Entah itu sudah berapa tahun lalu, mungkin 10 tahun lebih. Kelompok suporter ini berkembang pesat, mulai dari anggotanya, hingga kreativitasnya. Kecintaannya pada sepakbola Gresik juga semakin pekat. Kesetiaannya mendampingi tim mulai jaman Petrokimia Putra, Gresik United, hingga sekarang Persegres Gresik United pun sudah tak perlu diragukan.
Pemain yang datang, pergi, dan kembali lagi juga selalu mengingat Ultras. Ketika saya mengobrol dengan Coach Sasi Kirono yang dulu juga membela Petrokimia Putra, beliau sempat bercerita sedikit tentang awal mula Ultras. “Dulu jaman saya main di Petro, Ultras itu paling cuma 20an orang nggak sampai. Itu segelintir orang aja duduk di tribun situ,” ujarnya sambil menunjuk Sektor 3 yang dimaksud.
Cintanya tulus untuk tim. Mereka mencintai tim dengan cara yang sederhana. Kehadirannya hampir di setiap pertandingan, baik di Gresik, maupun di kandang lawan. Nyanyiannya sepanjang pertandingan. Koreografinya yang tak lepas dari gambaran semangat mereka untuk tim. Hingga tulisan-tulisan dan lukisan pada spanduk maupun bendera yang mereka tampilkan. Bagaimana mungkin tak jatuh cinta dengan Ultras?
Suporter dan tim itu bagai sepasang kekasih. Cinta mereka tak lekang oleh waktu. Takkan habis dimakan usia. Dan cinta mereka tak pernah kenal usia.
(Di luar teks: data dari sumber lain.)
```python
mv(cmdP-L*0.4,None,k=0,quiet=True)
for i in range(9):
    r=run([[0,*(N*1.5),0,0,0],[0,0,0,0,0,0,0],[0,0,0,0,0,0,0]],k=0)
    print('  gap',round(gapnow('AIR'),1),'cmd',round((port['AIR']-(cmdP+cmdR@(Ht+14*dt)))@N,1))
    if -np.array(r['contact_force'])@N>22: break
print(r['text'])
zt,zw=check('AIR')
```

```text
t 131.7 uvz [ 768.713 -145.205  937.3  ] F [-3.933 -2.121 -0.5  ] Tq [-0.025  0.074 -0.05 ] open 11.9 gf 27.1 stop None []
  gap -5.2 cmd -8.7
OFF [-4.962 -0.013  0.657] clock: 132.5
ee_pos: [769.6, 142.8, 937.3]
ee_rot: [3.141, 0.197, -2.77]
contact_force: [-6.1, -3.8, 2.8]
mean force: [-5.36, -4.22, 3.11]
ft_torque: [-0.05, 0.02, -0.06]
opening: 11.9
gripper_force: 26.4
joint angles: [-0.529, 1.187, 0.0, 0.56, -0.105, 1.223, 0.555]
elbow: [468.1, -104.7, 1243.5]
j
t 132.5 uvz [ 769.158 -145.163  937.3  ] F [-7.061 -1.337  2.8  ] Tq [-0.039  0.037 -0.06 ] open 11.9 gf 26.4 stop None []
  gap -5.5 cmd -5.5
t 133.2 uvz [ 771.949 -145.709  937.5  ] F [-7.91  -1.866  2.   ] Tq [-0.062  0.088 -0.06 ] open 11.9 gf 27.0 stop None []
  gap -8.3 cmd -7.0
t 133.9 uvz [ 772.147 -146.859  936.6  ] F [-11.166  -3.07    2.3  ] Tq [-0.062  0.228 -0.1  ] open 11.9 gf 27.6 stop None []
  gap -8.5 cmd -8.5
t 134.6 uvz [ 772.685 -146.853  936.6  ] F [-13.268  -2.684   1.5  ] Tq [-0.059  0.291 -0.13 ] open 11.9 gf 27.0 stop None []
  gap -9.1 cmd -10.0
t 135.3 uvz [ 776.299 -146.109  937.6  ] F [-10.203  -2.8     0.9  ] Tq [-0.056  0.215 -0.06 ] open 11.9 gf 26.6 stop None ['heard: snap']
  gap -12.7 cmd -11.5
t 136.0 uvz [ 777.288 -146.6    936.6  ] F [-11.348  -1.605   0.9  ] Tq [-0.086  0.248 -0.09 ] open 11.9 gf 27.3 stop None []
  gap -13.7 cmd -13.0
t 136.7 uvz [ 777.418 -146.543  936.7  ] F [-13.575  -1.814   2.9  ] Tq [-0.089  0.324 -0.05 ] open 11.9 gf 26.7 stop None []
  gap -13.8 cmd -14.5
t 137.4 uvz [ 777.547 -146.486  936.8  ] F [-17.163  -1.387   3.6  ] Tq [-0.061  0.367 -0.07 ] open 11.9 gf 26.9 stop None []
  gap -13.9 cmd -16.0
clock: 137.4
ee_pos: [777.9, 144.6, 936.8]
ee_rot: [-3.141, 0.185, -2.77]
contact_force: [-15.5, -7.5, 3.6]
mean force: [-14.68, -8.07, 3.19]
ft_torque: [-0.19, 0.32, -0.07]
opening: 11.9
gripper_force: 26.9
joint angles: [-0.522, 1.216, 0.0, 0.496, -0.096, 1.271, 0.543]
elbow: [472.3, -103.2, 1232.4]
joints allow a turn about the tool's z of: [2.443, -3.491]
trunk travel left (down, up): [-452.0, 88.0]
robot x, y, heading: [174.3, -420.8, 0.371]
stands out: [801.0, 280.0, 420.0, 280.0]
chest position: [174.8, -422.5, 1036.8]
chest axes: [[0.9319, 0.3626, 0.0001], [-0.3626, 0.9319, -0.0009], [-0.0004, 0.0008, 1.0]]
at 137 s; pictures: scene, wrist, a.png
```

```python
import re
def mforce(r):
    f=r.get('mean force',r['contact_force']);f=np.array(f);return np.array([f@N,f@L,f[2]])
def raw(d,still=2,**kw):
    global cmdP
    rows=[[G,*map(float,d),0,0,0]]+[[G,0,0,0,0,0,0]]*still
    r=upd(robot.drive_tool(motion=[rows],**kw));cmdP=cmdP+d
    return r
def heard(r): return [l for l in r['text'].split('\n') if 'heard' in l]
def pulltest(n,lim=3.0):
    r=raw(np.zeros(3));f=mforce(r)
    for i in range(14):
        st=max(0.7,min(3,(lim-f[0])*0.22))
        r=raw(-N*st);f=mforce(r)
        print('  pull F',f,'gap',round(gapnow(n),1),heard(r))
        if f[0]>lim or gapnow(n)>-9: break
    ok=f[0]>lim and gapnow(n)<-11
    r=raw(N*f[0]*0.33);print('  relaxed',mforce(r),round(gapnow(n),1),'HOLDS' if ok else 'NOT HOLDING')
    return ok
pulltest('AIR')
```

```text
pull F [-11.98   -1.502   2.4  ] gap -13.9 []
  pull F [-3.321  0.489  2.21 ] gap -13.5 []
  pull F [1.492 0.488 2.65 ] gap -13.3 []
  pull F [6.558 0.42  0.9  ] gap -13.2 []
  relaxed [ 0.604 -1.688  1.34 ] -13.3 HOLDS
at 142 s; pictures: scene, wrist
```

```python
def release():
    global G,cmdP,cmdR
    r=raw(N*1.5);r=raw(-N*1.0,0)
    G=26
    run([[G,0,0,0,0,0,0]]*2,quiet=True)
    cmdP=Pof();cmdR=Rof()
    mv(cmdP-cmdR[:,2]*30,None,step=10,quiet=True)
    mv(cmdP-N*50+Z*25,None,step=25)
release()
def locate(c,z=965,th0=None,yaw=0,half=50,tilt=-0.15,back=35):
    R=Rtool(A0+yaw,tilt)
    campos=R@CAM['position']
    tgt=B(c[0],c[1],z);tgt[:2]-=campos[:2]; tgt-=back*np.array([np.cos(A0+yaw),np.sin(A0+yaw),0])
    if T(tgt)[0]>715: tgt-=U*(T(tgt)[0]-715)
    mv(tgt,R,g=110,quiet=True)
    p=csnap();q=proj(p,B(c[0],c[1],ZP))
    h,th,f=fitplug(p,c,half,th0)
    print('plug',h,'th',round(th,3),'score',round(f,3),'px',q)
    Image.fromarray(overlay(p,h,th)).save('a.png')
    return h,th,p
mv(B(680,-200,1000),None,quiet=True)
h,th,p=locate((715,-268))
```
Mulai dari anak-anak hingga kakek nenek pun banyak yang menjadi anggota Ultras. Toleransi mereka terhadap sesama suporter juga tak perlu diragukan. Jumat malam lalu sempat bertemu dengan salah seorang anggota Ultras sepulang dari menonton pertandingan Madura United dengan Persegres GU, teman saya menyapanya dan bertanya kenapa dia naik motor sendirian. Kemudian lelaki ini menjawab, “Iya, soalnya tadi ada cewek naik motor sendirian. Kasihan. Jadi motornya saya bawa, dia biar naik bis aja.”
Ultras mencintai tim dengan cara-caranya sendiri. Menjadi diri sendiri, jati diri Ultras itu sendiri. Jika cinta diukur dari pengorbanan, kehadiran, kesetiaan, kedewasaan, atau bahkan hadiah yang mampu diberikan, Ultras sudah cukup memenuhi segala syarat itu. Sudah cukup telak. Usianya pun tahun ini genap 17 tahun. Mereka tak perlu membuat Surat Ijin Mencintai (SIM) tim. Tujuh belas tahun menjadi usia yang matang bagi kedewasaan manusia, namun Ultras sudah cukup matang seiring perkembangan usianya. Menjadi percontohan suporter yang selalu cinta damai. Lalu, Nikmat-Nya mana lagi yang mau kau dustakan ketika dicintai oleh Ultras?